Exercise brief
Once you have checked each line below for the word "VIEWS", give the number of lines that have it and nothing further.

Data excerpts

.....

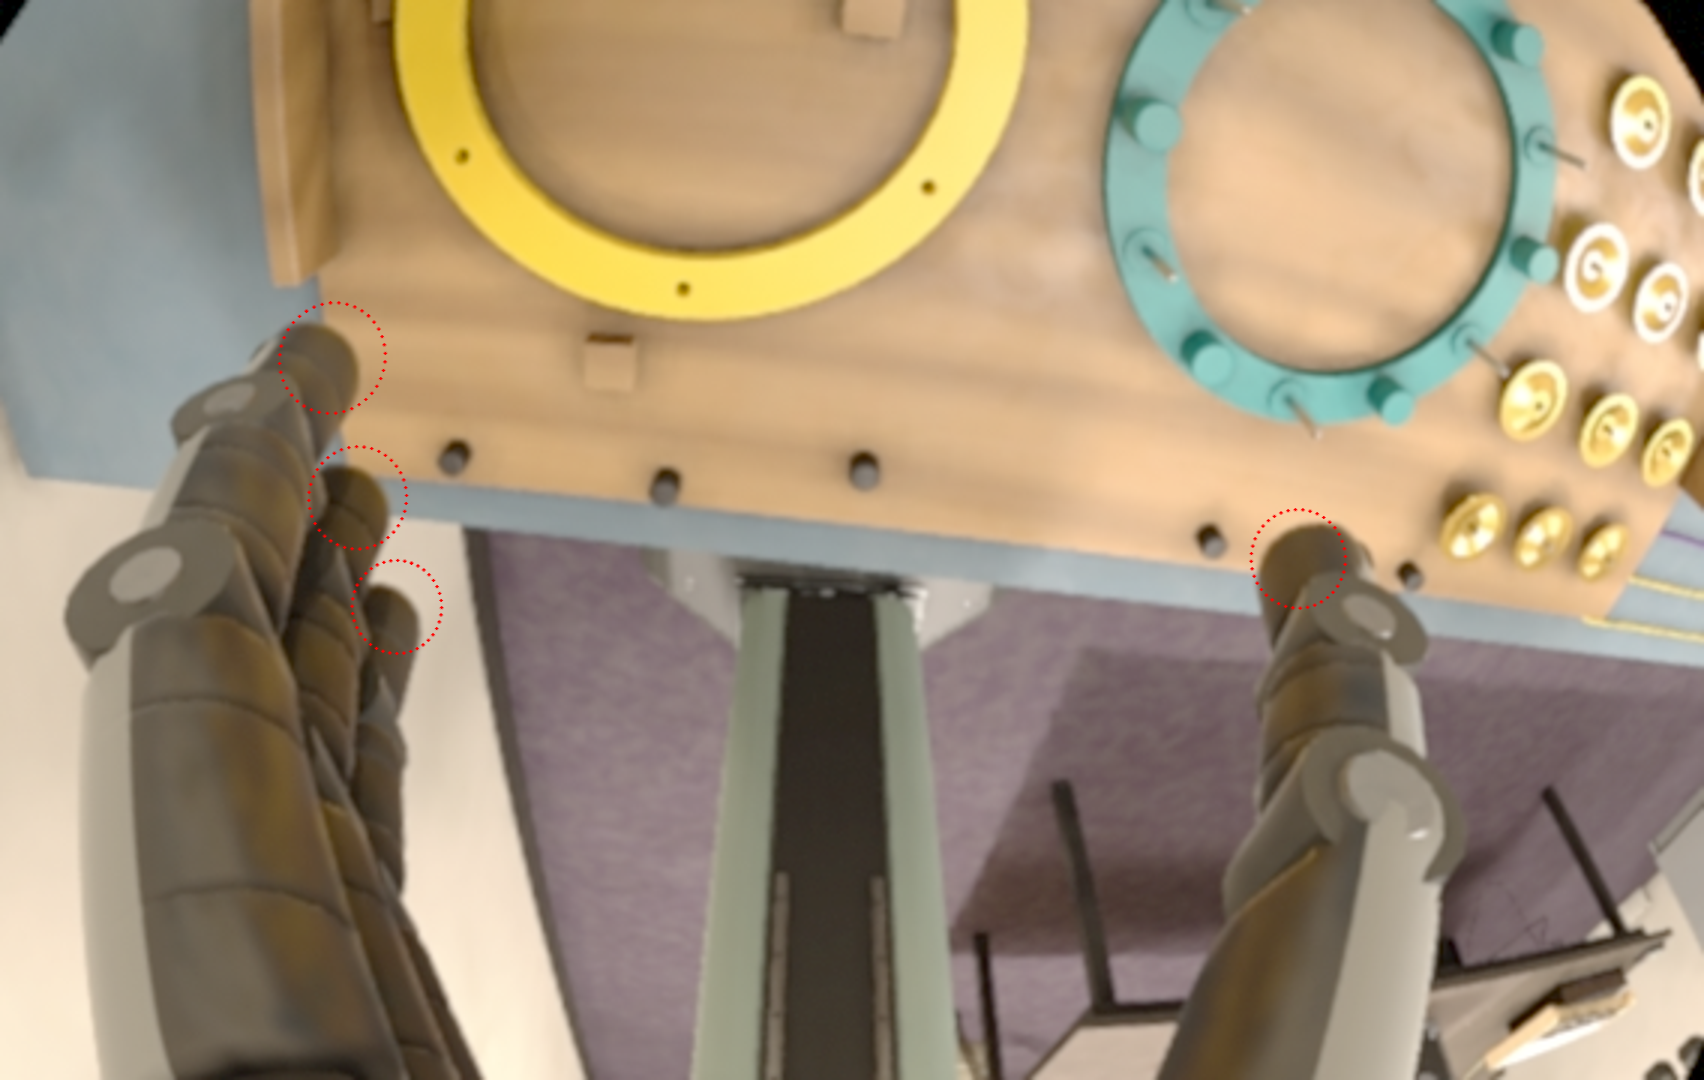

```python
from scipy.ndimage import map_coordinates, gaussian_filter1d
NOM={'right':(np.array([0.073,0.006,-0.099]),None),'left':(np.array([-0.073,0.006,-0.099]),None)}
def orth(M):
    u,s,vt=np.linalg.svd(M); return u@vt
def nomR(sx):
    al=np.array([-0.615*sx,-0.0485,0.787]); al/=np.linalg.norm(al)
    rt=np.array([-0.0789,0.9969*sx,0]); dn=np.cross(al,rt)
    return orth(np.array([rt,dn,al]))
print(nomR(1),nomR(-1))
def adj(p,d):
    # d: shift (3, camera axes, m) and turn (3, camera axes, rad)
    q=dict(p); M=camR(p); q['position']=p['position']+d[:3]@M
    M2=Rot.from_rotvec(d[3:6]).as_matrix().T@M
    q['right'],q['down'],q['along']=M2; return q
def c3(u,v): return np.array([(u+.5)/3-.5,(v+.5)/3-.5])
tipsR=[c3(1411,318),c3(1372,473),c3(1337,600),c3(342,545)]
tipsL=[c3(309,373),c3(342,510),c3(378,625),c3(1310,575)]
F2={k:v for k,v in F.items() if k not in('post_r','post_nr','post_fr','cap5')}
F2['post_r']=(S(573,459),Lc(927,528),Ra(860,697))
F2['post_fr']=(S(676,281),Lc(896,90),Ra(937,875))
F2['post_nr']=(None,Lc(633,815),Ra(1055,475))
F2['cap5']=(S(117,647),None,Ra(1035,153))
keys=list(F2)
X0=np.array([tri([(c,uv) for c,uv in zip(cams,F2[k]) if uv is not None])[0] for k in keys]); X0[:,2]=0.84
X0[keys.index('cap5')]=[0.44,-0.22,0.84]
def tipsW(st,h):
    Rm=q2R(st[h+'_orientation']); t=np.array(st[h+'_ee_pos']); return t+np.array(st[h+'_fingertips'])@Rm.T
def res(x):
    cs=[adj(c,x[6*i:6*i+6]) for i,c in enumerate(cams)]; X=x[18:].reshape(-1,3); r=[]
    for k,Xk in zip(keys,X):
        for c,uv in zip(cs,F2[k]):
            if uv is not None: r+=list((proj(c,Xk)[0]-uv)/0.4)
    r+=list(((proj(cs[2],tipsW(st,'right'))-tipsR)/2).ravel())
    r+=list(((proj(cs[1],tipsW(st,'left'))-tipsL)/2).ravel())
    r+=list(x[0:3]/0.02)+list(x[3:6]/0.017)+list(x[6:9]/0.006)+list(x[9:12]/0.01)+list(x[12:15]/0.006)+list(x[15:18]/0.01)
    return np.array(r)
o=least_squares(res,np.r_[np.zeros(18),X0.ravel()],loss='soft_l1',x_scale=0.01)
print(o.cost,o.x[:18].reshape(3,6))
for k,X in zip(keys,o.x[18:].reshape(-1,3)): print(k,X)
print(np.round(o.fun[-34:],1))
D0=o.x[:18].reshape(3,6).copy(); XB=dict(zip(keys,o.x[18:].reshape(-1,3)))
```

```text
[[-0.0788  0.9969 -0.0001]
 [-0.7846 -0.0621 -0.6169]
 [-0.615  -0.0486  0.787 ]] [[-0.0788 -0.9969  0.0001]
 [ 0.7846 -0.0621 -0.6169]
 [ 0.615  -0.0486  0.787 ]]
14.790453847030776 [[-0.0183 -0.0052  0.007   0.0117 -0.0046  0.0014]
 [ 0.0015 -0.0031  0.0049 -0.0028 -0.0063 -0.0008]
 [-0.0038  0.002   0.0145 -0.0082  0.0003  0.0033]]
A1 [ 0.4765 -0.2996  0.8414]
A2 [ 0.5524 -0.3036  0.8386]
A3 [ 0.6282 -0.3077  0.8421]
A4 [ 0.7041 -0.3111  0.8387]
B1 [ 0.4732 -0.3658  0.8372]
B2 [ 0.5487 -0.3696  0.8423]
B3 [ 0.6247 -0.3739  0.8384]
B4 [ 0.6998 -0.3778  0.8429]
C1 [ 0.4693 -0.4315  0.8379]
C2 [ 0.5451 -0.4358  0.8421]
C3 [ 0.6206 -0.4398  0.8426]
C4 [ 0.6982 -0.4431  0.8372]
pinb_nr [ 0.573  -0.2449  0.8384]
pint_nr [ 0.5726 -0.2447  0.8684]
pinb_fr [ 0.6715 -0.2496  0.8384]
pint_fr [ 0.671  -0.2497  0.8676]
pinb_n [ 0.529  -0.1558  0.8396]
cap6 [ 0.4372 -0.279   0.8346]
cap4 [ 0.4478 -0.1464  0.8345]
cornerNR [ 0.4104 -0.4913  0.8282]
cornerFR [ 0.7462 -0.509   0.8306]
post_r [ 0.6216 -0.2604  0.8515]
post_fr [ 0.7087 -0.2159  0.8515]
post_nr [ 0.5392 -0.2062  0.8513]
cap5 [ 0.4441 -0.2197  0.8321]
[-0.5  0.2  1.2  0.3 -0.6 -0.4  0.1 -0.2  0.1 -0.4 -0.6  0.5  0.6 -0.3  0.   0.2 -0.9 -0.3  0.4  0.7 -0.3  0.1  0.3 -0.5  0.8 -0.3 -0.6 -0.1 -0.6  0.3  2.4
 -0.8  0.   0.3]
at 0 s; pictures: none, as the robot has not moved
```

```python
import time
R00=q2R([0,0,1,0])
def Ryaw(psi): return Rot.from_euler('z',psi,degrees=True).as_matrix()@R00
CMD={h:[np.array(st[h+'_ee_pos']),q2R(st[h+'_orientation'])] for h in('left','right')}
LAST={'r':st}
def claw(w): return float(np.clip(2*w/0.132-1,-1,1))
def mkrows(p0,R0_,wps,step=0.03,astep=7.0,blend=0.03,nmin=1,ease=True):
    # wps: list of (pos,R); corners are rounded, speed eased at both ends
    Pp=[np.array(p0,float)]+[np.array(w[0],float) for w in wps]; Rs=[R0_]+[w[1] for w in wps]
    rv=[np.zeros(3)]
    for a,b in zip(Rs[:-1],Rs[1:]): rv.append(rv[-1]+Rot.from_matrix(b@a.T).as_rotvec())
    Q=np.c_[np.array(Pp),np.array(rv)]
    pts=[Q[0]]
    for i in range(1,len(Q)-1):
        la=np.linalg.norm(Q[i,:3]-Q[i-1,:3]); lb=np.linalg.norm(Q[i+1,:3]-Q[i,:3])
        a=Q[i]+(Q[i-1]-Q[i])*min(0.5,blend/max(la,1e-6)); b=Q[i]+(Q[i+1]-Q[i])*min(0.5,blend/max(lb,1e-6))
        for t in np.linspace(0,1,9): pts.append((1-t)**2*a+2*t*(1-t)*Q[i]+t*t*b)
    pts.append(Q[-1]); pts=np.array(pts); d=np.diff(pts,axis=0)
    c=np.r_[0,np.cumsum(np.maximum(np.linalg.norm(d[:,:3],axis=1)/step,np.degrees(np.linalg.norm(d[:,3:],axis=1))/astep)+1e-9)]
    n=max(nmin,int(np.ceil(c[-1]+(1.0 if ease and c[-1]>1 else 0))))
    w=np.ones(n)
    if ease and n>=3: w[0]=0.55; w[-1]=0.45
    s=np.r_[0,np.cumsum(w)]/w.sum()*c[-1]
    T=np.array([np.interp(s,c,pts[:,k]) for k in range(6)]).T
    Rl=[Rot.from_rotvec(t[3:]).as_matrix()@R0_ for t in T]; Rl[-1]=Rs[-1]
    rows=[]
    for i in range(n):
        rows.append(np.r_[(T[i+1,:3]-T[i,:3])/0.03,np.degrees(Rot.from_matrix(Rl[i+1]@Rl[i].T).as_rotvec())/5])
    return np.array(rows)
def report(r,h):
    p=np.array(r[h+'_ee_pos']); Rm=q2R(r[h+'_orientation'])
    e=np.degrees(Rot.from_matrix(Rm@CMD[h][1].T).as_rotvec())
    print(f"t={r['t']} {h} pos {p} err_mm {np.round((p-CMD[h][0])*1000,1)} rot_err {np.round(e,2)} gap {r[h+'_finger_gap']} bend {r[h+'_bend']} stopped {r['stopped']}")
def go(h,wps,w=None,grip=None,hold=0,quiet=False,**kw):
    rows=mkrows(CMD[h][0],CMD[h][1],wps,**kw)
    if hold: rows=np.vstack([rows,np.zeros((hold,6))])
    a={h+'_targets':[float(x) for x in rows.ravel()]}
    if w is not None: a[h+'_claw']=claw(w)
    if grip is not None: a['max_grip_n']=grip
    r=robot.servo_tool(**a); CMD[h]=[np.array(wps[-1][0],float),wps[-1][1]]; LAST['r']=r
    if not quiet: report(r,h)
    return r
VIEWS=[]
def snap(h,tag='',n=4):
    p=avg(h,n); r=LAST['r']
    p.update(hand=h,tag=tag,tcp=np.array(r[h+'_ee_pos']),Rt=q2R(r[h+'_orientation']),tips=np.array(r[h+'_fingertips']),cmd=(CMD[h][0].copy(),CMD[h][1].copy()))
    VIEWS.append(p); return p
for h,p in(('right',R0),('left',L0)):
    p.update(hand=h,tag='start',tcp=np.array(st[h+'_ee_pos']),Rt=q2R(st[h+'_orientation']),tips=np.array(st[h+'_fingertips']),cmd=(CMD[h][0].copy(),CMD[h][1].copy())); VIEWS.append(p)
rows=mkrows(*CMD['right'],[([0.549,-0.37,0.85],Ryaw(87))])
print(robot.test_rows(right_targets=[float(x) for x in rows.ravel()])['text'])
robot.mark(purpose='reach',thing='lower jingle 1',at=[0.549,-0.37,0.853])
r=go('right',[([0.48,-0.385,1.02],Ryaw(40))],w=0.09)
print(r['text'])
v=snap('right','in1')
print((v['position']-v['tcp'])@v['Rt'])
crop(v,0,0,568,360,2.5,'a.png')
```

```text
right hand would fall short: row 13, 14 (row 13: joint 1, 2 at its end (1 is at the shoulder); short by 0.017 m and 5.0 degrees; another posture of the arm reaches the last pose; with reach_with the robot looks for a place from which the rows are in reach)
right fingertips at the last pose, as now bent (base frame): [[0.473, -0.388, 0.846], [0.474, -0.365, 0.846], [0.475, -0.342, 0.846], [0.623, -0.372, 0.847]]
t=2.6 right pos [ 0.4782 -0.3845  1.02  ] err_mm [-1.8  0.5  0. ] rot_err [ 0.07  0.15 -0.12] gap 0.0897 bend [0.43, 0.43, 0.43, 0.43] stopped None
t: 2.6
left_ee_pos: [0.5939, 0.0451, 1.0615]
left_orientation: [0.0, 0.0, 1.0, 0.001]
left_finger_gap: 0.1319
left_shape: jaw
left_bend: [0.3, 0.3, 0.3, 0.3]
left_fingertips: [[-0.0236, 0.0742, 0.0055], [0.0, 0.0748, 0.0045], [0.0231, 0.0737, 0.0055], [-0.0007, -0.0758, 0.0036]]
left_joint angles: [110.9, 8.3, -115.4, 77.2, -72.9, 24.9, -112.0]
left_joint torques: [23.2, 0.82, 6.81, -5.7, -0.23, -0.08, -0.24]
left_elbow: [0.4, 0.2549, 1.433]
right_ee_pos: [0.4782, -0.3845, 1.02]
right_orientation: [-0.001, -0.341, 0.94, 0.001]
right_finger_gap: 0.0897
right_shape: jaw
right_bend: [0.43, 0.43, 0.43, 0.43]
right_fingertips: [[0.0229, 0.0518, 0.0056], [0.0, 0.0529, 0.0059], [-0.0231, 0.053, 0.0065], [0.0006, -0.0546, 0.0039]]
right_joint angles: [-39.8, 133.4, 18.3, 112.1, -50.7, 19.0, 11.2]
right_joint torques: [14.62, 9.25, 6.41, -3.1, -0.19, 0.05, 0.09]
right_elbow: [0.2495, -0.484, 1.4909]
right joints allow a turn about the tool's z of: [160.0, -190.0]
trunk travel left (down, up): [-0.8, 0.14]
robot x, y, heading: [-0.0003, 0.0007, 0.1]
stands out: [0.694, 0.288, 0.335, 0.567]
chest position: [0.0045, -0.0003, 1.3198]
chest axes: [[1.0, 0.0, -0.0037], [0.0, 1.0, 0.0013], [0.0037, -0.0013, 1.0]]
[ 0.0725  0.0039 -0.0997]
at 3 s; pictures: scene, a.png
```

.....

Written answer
3